AMG Systems selected by CK Communications to help digitise Cardiff’s traffic monitoring and CCTV network

When CK Communications was asked to upgrade all of Cardiff’s traffic control rooms from analogue to IP, they called on video transmission and networking experts AMG Systems to help move video and data to more than 30 separate monitoring locations across the city.

Cardiff-based CK Communications has a 22-year history and offers a unique service integrating CCTV, RPS, VMS, fibre, security and electrical services from design stages through to installation and commissioning. The company’s projects include city centres, council-owned buildings, data centres, motorways and tunnels and it works closely with the main roads agencies in South Wales to provide support on their current and future projects.

When CK won the contract to upgrade all traffic control rooms in Cardiff from analogue to IP, it faced a significant task. These monitoring stations include four main and no less than 27 remotely sited control desks across the city. The control rooms and desks are required for the use of police, urban traffic control (which has responsibility for traffic signals across Cardiff), a Silver Command post for major events including monitoring large-scale football and rugby match days, tunnel service buildings, bus depots and more.

According to Ian Jones, the existing Cardiff traffic monitoring network was very much in need of an upgrade. He describes it as formerly “an analogue beast”.

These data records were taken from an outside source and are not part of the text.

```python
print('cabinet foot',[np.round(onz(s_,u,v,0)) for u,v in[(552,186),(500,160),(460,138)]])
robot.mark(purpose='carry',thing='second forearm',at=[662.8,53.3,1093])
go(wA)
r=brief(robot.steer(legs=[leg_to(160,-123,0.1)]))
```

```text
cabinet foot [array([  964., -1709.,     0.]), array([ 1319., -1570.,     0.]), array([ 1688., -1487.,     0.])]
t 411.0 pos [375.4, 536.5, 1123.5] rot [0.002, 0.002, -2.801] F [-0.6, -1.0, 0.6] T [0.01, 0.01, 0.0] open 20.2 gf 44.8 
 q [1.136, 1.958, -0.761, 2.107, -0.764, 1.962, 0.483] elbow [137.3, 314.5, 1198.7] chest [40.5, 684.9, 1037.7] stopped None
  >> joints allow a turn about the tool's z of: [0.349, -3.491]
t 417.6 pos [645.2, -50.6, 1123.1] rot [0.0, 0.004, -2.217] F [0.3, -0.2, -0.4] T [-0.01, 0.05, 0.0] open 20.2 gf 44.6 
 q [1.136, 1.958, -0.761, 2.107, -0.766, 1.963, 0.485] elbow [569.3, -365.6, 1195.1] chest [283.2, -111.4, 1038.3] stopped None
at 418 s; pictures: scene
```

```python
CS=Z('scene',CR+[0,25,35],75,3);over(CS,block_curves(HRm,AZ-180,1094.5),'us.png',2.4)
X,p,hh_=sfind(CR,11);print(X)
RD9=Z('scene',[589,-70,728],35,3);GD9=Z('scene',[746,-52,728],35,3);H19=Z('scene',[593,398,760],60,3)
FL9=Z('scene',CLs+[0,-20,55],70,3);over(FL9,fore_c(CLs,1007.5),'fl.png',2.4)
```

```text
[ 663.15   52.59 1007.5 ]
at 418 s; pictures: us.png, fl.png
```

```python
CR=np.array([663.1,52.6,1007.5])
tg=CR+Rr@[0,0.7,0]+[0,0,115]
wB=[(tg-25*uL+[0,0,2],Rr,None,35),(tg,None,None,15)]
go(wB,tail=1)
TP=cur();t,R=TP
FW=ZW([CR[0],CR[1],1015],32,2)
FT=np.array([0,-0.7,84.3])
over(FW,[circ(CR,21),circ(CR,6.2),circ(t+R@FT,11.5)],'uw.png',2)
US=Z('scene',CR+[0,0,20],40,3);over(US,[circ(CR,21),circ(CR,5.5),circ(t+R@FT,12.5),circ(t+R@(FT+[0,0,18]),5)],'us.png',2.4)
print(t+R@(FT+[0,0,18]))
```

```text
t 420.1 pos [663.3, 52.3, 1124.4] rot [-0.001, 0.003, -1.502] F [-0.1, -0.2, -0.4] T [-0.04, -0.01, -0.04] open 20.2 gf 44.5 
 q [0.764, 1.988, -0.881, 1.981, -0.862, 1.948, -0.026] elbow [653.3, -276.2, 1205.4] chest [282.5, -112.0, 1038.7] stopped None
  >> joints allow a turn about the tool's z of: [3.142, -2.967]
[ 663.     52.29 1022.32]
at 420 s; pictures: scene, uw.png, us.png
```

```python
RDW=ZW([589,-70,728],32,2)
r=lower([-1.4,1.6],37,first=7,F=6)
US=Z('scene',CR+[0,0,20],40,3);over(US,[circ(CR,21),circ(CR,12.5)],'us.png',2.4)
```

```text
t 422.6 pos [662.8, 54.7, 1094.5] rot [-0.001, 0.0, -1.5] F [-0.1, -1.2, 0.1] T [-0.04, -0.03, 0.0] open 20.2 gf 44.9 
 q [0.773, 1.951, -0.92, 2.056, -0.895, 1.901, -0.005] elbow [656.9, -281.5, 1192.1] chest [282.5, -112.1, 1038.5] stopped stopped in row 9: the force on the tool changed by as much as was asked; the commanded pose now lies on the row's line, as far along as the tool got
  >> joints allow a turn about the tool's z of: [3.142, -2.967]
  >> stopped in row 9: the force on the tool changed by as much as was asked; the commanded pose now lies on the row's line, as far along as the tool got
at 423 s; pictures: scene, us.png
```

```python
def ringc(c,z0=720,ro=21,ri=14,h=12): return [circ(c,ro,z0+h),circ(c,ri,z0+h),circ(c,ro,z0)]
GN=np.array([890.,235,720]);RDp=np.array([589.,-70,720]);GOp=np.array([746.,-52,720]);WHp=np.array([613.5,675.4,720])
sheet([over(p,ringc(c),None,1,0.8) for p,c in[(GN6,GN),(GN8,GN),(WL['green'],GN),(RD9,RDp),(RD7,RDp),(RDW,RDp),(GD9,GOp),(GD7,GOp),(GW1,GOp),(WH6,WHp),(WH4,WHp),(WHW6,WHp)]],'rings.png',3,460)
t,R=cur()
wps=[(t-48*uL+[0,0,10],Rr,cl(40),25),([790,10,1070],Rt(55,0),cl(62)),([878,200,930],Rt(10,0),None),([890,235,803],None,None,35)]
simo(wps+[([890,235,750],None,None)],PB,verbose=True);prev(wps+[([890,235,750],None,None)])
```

“It meant there was lots of video switching, and video matrixes dotted all over the place,” Ian says. “Our first task was to get all of those camera images from the analogue world on to an IP solution. The products to be used were Pelco, but then we had to send 500 images around the city from a variety of locations to different control rooms. So that’s where AMG came in.”

AMG Systems is the leading UK-based manufacturer of environmentally robust fibre, analogue, IP/Ethernet, wireless and hybrid communication transmission solutions. Ian worked with Sara Fisher, AMG’s Sales and Marketing Director, to design the system which would work best on the existing customer-owned fibre network in place across Cardiff.

“That involved utilising lots of Layer 2 switches, as well as fibre switches which are dotted across the city now,” he says. “A significant factor in the installation was that the existing Pelco equipment was only able to unicast a certain number of images; they prefer to use multicast. So AMG provided switches for multicasting ( including IGMP and IGMP snooping) and other specific jobs.

“Those AMG switches help to send data – including video and audio – to all of the various control rooms and control desks across the city.”

CK has also moved Cardiff’s analogue cameras to IP, which has involved using AMG transmission equipment at the edge of the network, integrating into switches CK has built into the nodes.

The AMG equipment in use in Cardiff includes AMG 5900 hybrid units, which are able to transmit analogue video, data, audio and Ethernet, a variety of edge-of-network managed and unmanaged switches, 10Gb/s managed switches, both standard and modular, and hybrid (analogue over IP) wireless links.

Ian is himself an experienced highways engineer and has been responsible at CK for projects in Cardiff for more than a decade. His first exposure to AMG’s products came about when working on upgrading camera sites on the M25 motorway.